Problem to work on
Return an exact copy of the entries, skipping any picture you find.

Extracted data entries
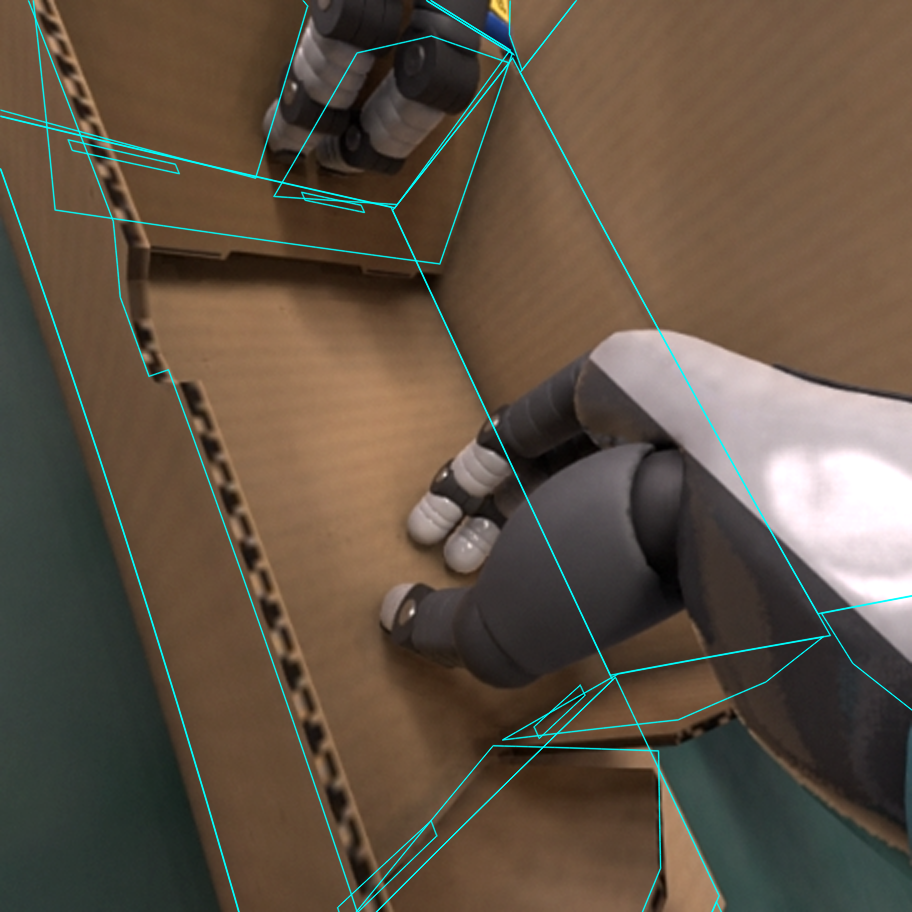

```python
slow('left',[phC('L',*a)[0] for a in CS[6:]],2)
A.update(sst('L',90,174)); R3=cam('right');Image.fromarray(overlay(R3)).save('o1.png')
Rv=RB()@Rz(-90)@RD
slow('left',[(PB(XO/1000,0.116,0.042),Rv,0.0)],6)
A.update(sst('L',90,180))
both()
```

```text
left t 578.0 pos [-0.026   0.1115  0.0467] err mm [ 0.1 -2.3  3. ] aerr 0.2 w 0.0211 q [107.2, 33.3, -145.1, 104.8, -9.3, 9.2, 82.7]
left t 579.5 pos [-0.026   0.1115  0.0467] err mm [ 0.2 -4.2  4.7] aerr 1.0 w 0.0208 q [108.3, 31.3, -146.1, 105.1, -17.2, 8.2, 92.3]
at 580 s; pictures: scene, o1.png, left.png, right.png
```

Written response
```python
slow('left',[phC('L',*a)[0] for a in CS[6:]],2)
A.update(sst('L',90,174)); R3=cam('right');Image.fromarray(overlay(R3)).save('o1.png')
Rv=RB()@Rz(-90)@RD
slow('left',[(PB(XO/1000,0.116,0.042),Rv,0.0)],6)
A.update(sst('L',90,180))
both()
```

```text
left t 578.0 pos [-0.026   0.1115  0.0467] err mm [ 0.1 -2.3  3. ] aerr 0.2 w 0.0211 q [107.2, 33.3, -145.1, 104.8, -9.3, 9.2, 82.7]
left t 579.5 pos [-0.026   0.1115  0.0467] err mm [ 0.2 -4.2  4.7] aerr 1.0 w 0.0208 q [108.3, 31.3, -146.1, 105.1, -17.2, 8.2, 92.3]
at 580 s; pictures: scene, o1.png, left.png, right.png
```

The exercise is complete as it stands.